It appears to me that OpenSolaris has somewhat higher performance, particularly in low-memory situations. FreeBSD opted to disable read-ahead prefetching on systems with 4GiB of RAM or lower; which many people tend to run. This hurts their sequential read scores quite a bit. Though i have not seen any really good comparisons. Most are against FreeNAS or untuned FreeBSD 8.x; which does not yield optimal results.
The 4K testing thread on HardOCP forums has alot of benchmarks posted, created using my ZFSguru project which runs FreeBSD 8.1 at the moment. Those show very decent performance after memory tuning; though the scaling is not linear. It would be interesting to do such benchmarking under OpenSolaris too, or any other Solaris derivative. But i'm only familiar enough with FreeBSD to do 'qualified' benchmarks on.
I would not focus your choice of OS solely on subtle differences in performance, though. Other aspects, such as hardware compatibility, features, longevity, support and personal preference may be much more important. FreeBSD has an edge over *Solaris with regard to boot support, as it can boot from RAID-Z/1/2/3, even while degraded, while Solaris can only boot from single disk or mirror; meaning many people buy two separate HDDs just for the system disk; ugh!
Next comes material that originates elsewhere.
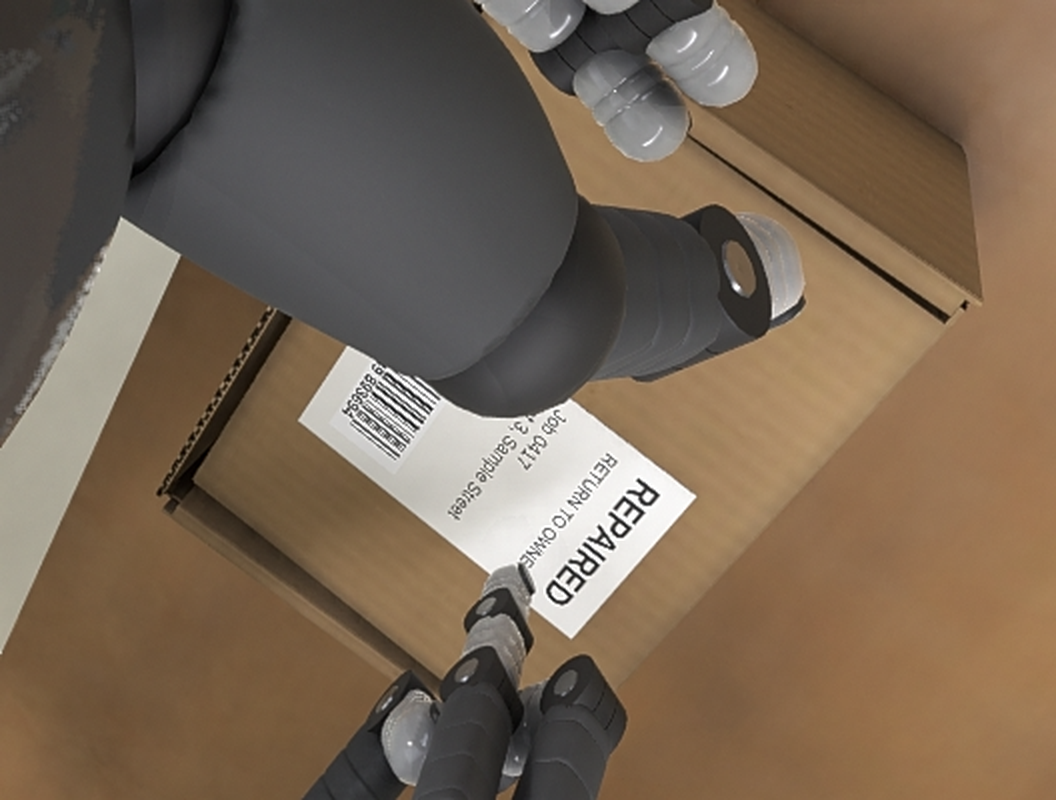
Money wasted, i think. But, this is just one consideration, and you should make up your own mind on what to run. I do recommend to try out different stuff; especially if it can be run inside Virtualbox or something similar so you can try it out easily without messing with hardware.
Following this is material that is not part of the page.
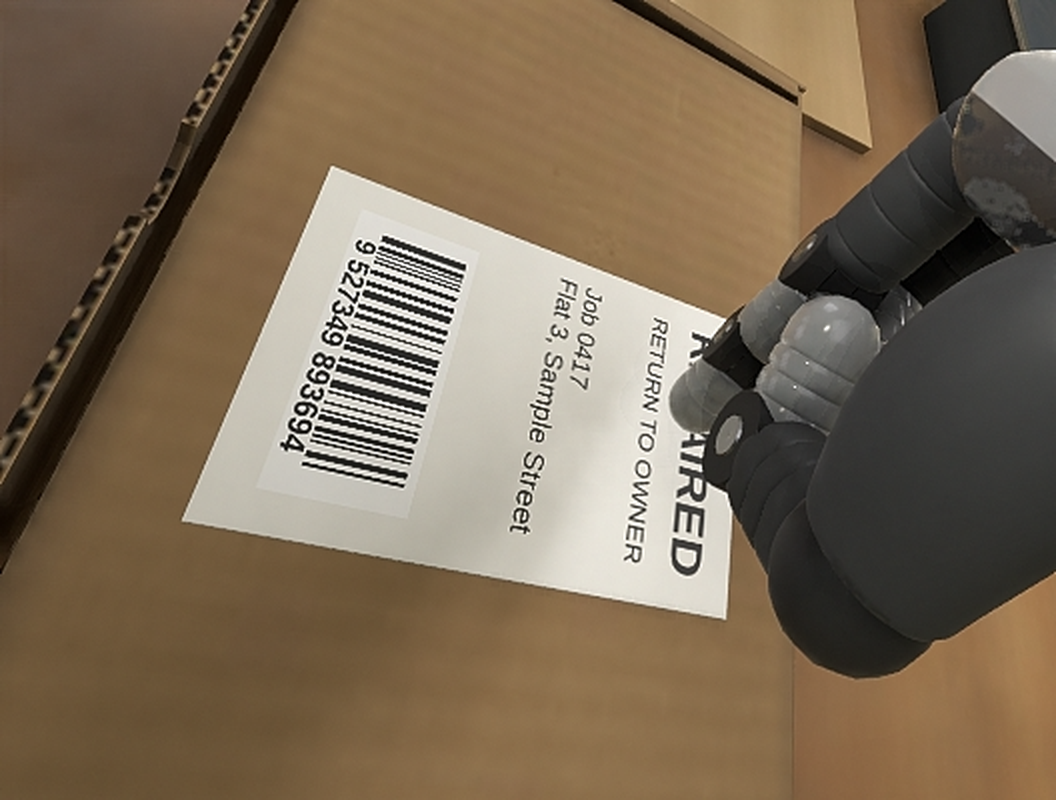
As for ZFS' future in FreeBSD, one thing is clear: ZFS is actively being worked on by the FreeBSD people, PJD in particular. ZFS v28 second patchset is coming 'soon' and i'm ready to start building experimental releases based on it. Would love to see how performance scales with all the performance enhancing patches that went into the newer versions. Newer ZFS versions don't only add the documented features; alot of under the hood changes as well! Uncertain what will happen after ZFS v28; there is no CDDL-released code after that version. But even if it stayed at that version, with other fixes like performance/stability, it still is the best filesystem out there usable for your NAS.
Oh you asked about reliability too, i forgot. ;-)
Well, avoid early FreeBSD 'experimental'-labeled ZFS releases, commonly used in older FreeNAS releases. ZFS v6 on FreeBSD was hardly stable at all. ZFS v13 in FreeBSD 7.3 and 8.0 was the first official 'stable' ZFS release in FreeBSD, but v14 added stability fixes and v15 as well. So v15 is probably the best ZFS version to run on FreeBSD platform right now. 8.2 should be V15; though i've not had confirmation yet, its still in BETA1. I'm using it already on 8.1 using a stable patchset. In FreeBSD source commits flow from -CURRENT (9.0) to -STABLE (8.x) to -RELEASE (8.2), so some patches are very well tested and stable, while others can be very experimental and dangerous, such as the ashift patch. Always use caution when rigging your own solution! And test thoroughly before committing real data to it.